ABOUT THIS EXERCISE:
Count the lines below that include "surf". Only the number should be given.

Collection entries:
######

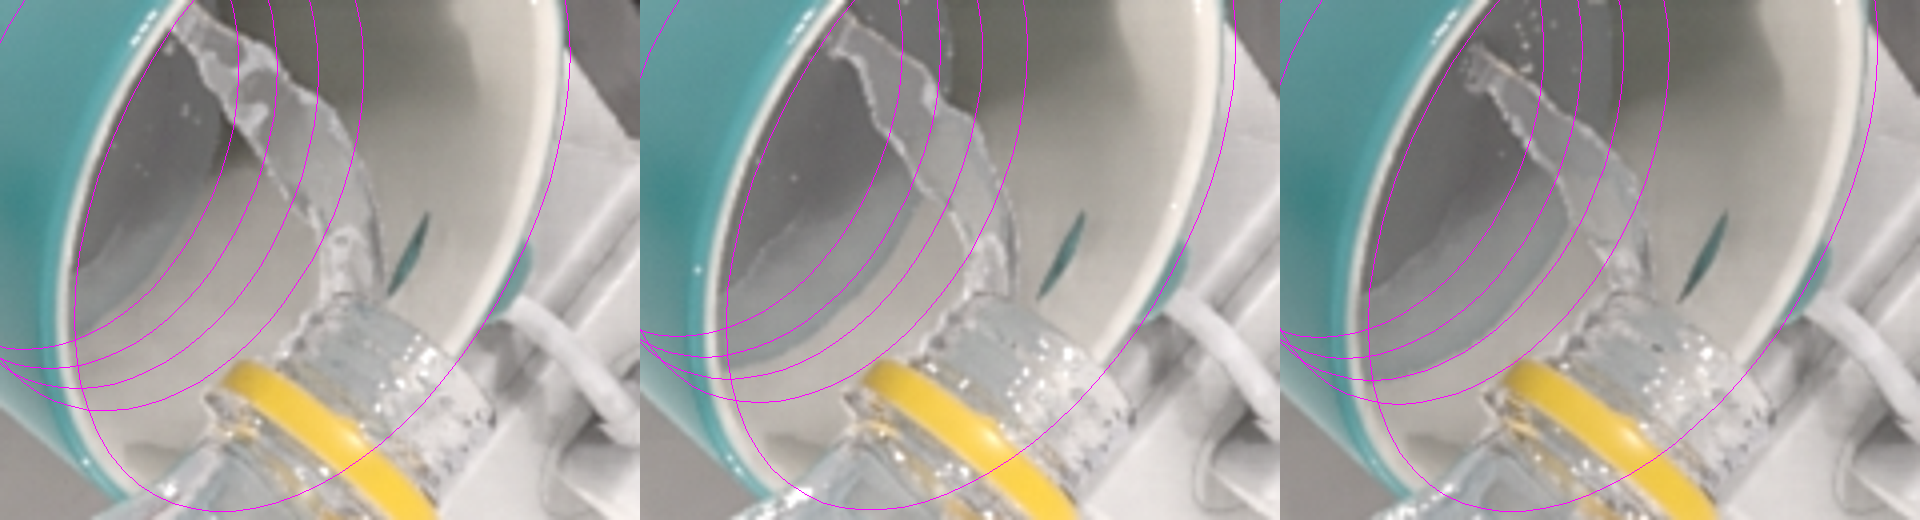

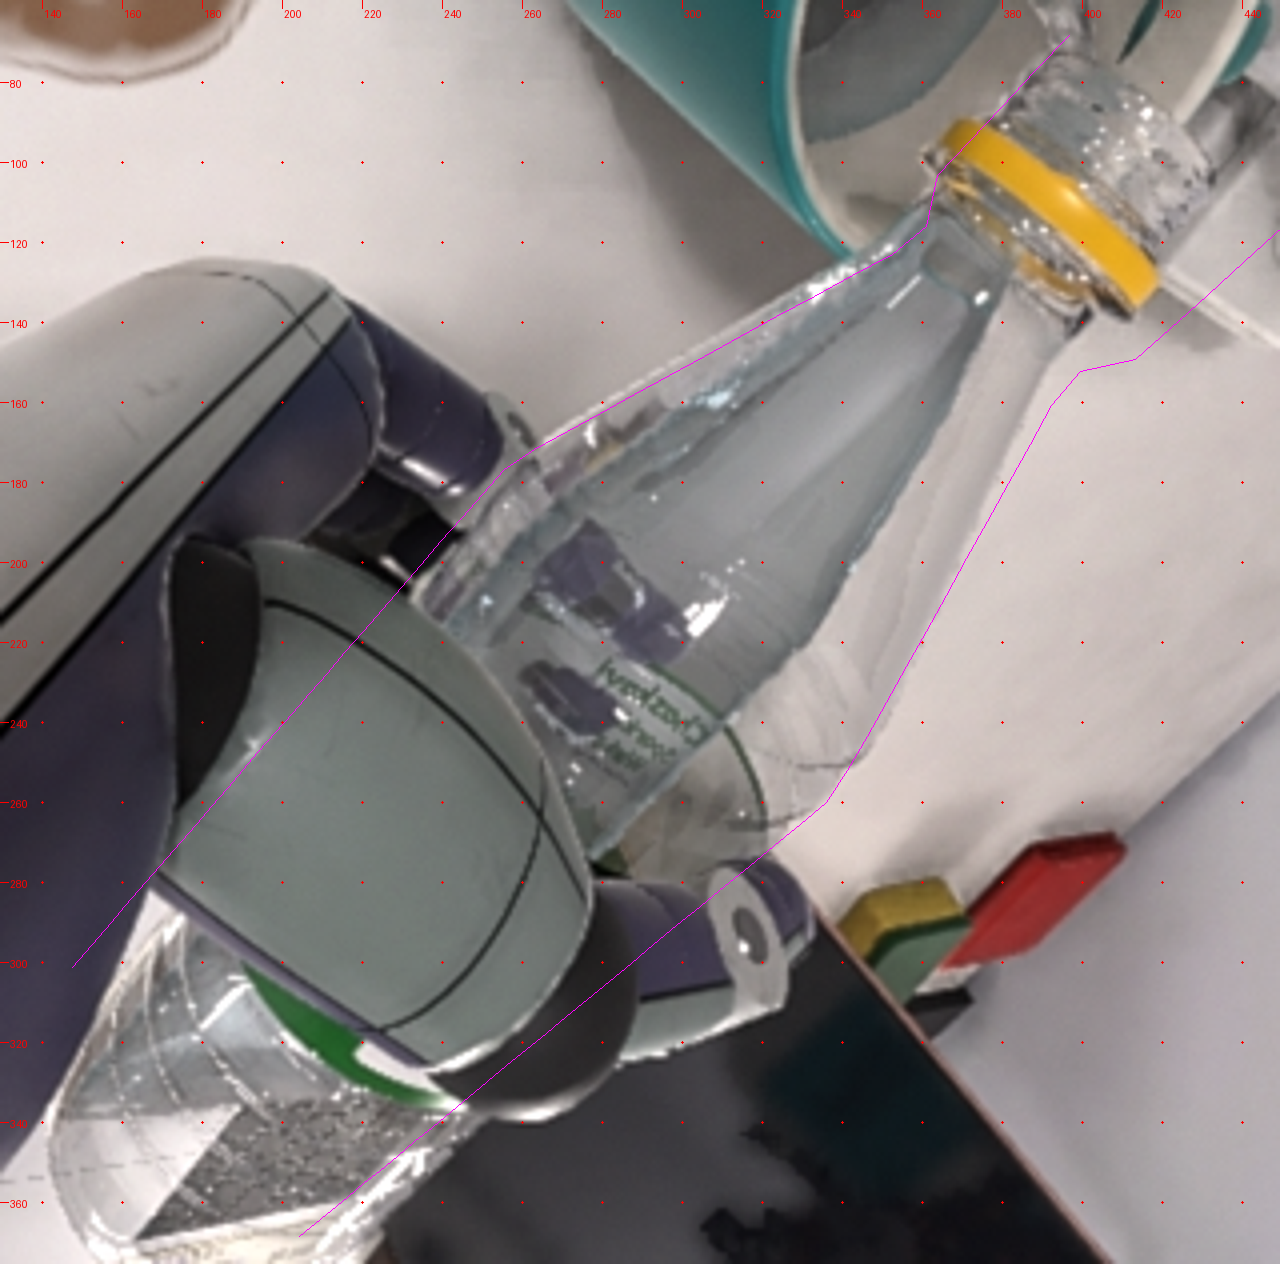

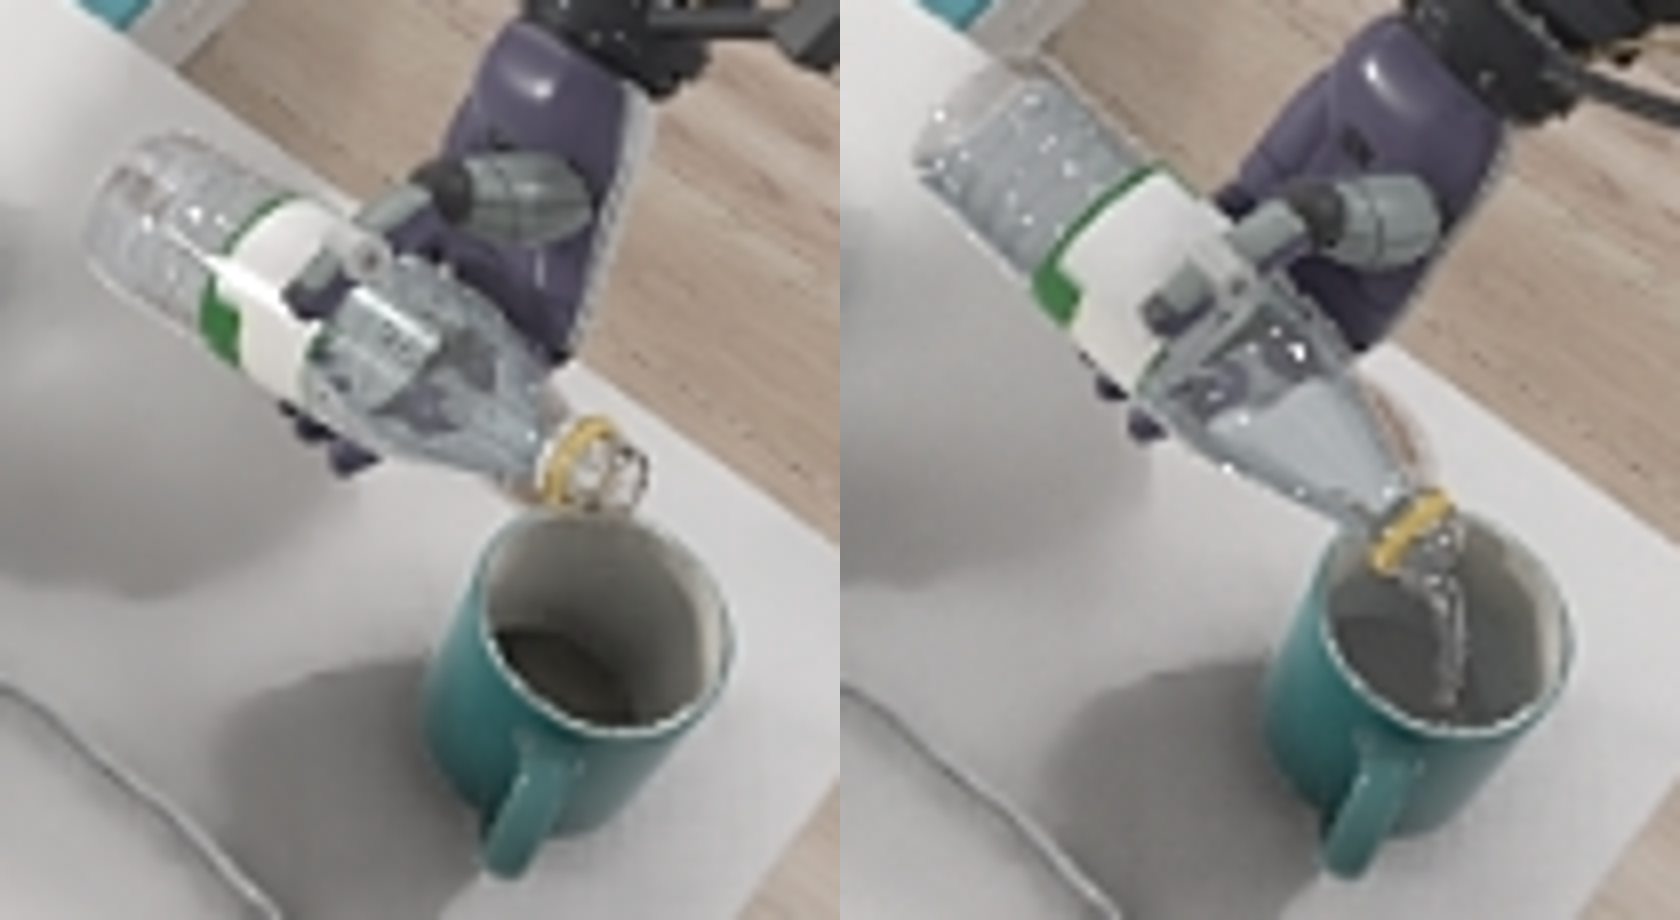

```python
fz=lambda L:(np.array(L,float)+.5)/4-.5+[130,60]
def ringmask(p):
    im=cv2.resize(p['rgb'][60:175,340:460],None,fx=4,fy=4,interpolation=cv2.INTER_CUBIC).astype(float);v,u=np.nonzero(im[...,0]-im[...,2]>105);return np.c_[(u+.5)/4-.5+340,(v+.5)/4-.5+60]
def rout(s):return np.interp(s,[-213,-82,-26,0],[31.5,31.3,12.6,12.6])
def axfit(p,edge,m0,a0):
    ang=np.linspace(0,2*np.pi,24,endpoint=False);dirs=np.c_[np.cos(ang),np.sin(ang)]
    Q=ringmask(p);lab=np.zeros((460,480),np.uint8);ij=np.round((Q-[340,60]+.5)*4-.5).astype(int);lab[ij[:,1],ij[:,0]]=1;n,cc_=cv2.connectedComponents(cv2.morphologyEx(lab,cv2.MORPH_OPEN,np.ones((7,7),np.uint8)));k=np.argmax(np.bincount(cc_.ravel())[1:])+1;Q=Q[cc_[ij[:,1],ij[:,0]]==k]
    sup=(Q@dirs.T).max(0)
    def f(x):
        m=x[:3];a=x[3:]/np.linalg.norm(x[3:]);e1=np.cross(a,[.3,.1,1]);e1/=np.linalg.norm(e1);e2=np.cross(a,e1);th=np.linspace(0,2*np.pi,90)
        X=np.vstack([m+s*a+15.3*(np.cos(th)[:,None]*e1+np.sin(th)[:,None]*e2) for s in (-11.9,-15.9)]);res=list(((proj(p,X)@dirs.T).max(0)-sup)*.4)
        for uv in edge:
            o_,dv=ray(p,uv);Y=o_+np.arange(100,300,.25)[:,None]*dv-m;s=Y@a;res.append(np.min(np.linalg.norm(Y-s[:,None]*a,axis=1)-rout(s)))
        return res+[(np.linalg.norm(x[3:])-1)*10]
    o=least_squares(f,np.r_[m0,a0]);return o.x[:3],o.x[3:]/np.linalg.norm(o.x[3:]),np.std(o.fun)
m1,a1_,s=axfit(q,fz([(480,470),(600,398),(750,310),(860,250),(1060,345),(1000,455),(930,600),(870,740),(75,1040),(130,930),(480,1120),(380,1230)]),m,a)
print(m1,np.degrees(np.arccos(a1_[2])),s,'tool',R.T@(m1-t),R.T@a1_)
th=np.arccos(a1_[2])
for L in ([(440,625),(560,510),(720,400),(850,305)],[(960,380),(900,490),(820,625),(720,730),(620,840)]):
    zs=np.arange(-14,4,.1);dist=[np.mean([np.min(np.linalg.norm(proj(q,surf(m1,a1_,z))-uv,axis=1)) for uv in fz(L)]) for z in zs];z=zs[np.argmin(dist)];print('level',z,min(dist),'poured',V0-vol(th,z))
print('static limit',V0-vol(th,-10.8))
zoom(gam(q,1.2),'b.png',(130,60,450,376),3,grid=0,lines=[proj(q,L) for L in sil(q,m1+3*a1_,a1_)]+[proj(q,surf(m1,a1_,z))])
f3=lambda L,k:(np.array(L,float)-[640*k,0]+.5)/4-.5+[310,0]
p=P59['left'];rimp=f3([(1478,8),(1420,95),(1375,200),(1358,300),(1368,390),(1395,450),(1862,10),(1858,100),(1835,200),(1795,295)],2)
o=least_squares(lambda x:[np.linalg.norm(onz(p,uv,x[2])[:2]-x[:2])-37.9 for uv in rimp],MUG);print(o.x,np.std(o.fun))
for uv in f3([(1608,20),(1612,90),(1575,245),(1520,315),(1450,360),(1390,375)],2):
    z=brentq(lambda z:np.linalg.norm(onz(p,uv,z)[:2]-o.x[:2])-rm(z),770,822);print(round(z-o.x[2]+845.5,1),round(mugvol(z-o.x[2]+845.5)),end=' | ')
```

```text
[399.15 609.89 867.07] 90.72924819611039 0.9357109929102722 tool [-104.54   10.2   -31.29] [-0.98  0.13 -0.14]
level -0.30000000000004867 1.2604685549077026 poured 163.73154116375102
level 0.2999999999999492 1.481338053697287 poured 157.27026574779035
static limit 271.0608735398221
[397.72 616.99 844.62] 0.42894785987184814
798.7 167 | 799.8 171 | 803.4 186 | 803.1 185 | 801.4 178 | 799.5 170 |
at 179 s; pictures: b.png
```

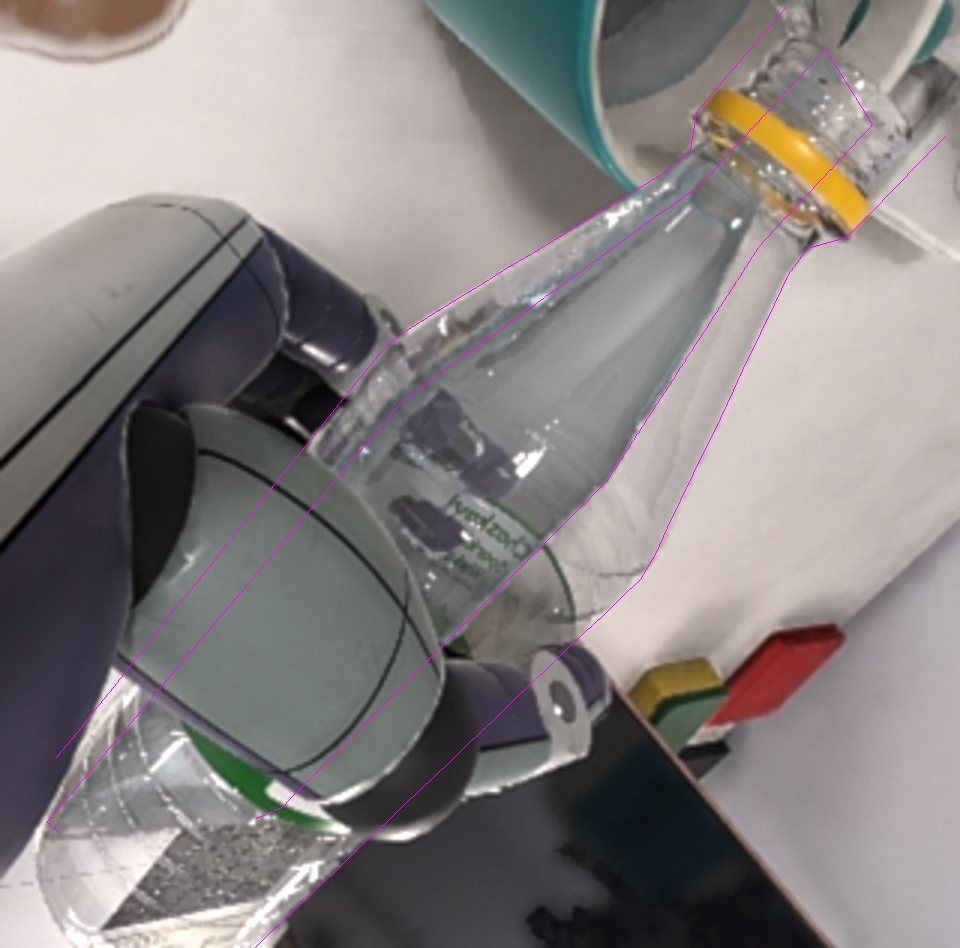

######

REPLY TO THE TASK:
2